The rate of OSA increases with the duration of psoriasis (125) and is higher in cases of severe psoriasis (135, 136) and psoriatic arthritis. A recent study found no significant relationship between PSQI score, risk of OSA, and severity of psoriasis assessed by the PASI (55).
A study based on nocturnal polysomnography showed a similar sleep pattern and similar total sleep time and sleepiness scores in patients with psoriasis with and without OSA (135).
Studies have shown that treatment of OSA with continuous positive airway pressure (CPAP) can improve psoriatic lesions and result in a decrease in TNF-α and interleukin-6 (134, 136), which has led to the possibility of a link between improved sleep, reduced inflammatory syndrome and improved psoriasis (134). The link between OSA and psoriasis is not clearly established, but may be explained by activation of the sympathetic nervous system and inflammatory signalling pathways (63, 103, 126, 127, 136, 137). Recurrent nocturnal arousal caused by OSA may lead to activation of the sympathetic nervous system and inflammatory reactions, followed by secretion of proinflammatory cytokines (136–138), resulting in the recrudescence of psoriasis lesions and exacerbation of symptoms, such as pruritus and pain (127, 139).
Restless legs syndrome
RLS, which manifests as abnormal leg movements during sleep, is reported in patients with psoriasis at rates of 15.1% to 18% depending on the study (57, 140, 141) and 5–10% in control populations (127, 142). RLS disturbances interfere with sleep patterns, causing difficulties in falling asleep or waking up and leading to deterioration of sleep quality in patients with psoriasis (55).
The aetiopathogeny of RLS in patients with psoriasis is thought to be related to an inflammatory disorder (143, 144). One study showed that the occurrence of moderate or severe RLS was significantly more common in patients with psoriatic arthritis (68.7%) than in patients with psoriasis (30%, p < 0.001) (145). Similar results were obtained by Nowowiejska et al. (55).
Impact of biotherapy treatments on sleep disorders in patients with psoriasis
Several studies have examined the impact of biotherapies on sleep. Two of these studies have investigated the effects of adalimumab (ADA) on sleep in psoriasis (25, 28):
In a study of 152 patients, Strober et al. found a 15% improvement in PSQI scores after 16 weeks of ADA treatment, which was partly explained by an improvement in the PASI score. ADA also improved quality of life, pain and productivity at work (28).

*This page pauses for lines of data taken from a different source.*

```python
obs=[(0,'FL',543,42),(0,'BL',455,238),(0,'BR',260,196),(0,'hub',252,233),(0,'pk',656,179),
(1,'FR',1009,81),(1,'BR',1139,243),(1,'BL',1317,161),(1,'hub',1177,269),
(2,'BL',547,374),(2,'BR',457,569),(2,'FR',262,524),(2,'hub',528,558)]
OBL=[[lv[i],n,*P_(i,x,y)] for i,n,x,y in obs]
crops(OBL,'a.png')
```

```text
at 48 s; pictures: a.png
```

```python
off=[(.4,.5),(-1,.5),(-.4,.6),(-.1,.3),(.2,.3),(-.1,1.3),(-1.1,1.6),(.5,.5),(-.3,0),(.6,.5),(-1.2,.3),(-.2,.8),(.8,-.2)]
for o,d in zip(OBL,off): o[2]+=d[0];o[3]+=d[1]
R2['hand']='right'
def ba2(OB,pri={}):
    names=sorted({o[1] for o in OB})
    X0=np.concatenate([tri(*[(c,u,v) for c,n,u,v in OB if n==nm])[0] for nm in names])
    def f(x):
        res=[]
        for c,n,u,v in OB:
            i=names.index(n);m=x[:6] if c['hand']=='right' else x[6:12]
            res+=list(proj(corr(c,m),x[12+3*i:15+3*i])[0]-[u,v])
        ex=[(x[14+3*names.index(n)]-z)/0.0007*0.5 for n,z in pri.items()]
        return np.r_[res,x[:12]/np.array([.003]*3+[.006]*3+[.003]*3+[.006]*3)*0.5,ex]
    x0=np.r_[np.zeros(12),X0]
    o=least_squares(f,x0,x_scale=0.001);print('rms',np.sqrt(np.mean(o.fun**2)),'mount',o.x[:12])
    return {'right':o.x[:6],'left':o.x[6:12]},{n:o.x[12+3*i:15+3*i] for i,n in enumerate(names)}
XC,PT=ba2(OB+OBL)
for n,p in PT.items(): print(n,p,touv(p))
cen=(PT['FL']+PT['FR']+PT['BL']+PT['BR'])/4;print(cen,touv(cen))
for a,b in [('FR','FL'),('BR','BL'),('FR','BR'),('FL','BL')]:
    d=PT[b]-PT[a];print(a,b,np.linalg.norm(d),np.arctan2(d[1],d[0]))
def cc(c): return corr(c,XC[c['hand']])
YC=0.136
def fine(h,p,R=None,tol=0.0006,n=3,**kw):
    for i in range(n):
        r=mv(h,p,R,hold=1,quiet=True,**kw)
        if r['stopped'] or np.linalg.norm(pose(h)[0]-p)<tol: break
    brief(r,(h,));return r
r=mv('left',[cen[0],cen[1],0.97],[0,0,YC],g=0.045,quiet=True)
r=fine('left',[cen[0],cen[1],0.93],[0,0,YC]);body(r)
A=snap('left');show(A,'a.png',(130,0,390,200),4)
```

A second study in 20 patients with chronic plaque psoriasis and OSA treated with ADA did not show an improvement in OSA after 8 weeks of treatment (25).
Three studies have shown an improvement in sleep quality after treatment of psoriasis with etanercept (30, 146). The impact of the treatment on pruritus, skin discomfort and pain may explain this beneficial action on the quality of sleep.
The discomfort of topical treatments, particularly sticky, greasy sensations, has also been suggested to contribute to sleep disturbance in patients with psoriasis.
Conclusion
SDs are particularly frequent during psoriasis, with a consequent significant alteration in patients’ quality of life. A close relationship exists between psoriasis and SDs, the pathophysiological mechanisms of which are not fully understood. SDs in patients with psoriasis are still underdiagnosed and often remain a common complaint that is not systematically reported to dermatologists. SDs should be considered a crucial comorbidity in psoriasis, acting as both a mediator and an effect. Assessing the quality of sleep and the existence of SDs in patients with psoriasis is important. Patients with psoriasis sometimes do not consider it necessary to discuss the issue of SDs with their dermatologist. Early detection, using one of the available validated screening questionnaires, and the management of SDs, can significantly improve the quality of life of psoriatic patients. Therefore, including questions about SDs in examinations of patients with psoriasis is essential.
Footnotes
The authors have no conflicts of interest to declare.